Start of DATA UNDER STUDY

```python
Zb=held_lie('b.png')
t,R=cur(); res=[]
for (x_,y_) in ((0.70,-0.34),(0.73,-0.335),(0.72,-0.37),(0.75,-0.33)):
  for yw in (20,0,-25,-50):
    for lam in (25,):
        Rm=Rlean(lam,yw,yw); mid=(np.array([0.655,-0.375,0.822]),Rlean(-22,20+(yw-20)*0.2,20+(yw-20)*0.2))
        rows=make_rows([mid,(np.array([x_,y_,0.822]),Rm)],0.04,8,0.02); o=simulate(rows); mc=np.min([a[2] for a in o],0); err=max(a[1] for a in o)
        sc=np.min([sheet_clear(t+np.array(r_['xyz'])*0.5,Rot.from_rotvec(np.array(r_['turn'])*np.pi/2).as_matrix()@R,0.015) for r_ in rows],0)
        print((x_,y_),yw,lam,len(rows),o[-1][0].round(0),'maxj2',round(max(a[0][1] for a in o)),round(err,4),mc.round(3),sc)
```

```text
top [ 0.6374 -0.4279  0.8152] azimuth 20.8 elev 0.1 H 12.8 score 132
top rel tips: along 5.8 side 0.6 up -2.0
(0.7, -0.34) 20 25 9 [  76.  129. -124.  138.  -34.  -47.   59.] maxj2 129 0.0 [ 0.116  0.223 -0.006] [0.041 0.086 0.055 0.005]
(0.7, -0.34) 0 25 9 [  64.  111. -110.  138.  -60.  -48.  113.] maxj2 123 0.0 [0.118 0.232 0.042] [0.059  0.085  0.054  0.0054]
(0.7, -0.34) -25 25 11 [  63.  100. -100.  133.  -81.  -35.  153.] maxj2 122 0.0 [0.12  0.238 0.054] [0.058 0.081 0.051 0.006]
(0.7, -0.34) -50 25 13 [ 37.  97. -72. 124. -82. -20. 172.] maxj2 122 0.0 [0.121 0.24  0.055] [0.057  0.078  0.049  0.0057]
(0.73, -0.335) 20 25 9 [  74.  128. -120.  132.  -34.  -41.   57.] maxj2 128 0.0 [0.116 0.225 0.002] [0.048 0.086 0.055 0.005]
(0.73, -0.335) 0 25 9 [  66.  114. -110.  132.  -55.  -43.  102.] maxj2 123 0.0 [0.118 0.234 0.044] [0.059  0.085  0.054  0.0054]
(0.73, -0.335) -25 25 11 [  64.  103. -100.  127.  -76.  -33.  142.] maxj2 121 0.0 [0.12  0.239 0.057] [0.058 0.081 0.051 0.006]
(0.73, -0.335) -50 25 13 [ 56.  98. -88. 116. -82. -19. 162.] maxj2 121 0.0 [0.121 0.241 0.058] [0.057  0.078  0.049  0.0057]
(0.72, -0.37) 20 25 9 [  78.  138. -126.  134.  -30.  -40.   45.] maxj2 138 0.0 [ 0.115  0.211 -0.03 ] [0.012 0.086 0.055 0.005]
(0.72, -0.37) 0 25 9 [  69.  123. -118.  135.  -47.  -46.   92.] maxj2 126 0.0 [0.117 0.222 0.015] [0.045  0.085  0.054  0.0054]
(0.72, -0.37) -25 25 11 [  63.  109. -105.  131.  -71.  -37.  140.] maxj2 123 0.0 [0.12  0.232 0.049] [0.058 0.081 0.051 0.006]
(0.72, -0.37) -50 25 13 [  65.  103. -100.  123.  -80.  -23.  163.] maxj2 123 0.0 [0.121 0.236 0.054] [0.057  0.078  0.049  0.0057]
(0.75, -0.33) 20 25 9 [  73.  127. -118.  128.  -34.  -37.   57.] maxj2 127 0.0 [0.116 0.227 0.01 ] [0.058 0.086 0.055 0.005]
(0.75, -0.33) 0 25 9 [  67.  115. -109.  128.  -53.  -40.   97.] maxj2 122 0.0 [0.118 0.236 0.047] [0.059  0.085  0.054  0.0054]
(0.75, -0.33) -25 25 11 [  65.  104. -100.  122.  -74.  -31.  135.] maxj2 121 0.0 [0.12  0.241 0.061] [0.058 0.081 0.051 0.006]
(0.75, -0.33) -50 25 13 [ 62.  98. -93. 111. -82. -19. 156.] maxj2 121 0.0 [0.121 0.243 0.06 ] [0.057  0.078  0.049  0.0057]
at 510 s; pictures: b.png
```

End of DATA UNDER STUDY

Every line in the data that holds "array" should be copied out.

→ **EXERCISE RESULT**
        Rm=Rlean(lam,yw,yw); mid=(np.array([0.655,-0.375,0.822]),Rlean(-22,20+(yw-20)*0.2,20+(yw-20)*0.2))
        rows=make_rows([mid,(np.array([x_,y_,0.822]),Rm)],0.04,8,0.02); o=simulate(rows); mc=np.min([a[2] for a in o],0); err=max(a[1] for a in o)
        sc=np.min([sheet_clear(t+np.array(r_['xyz'])*0.5,Rot.from_rotvec(np.array(r_['turn'])*np.pi/2).as_matrix()@R,0.015) for r_ in rows],0)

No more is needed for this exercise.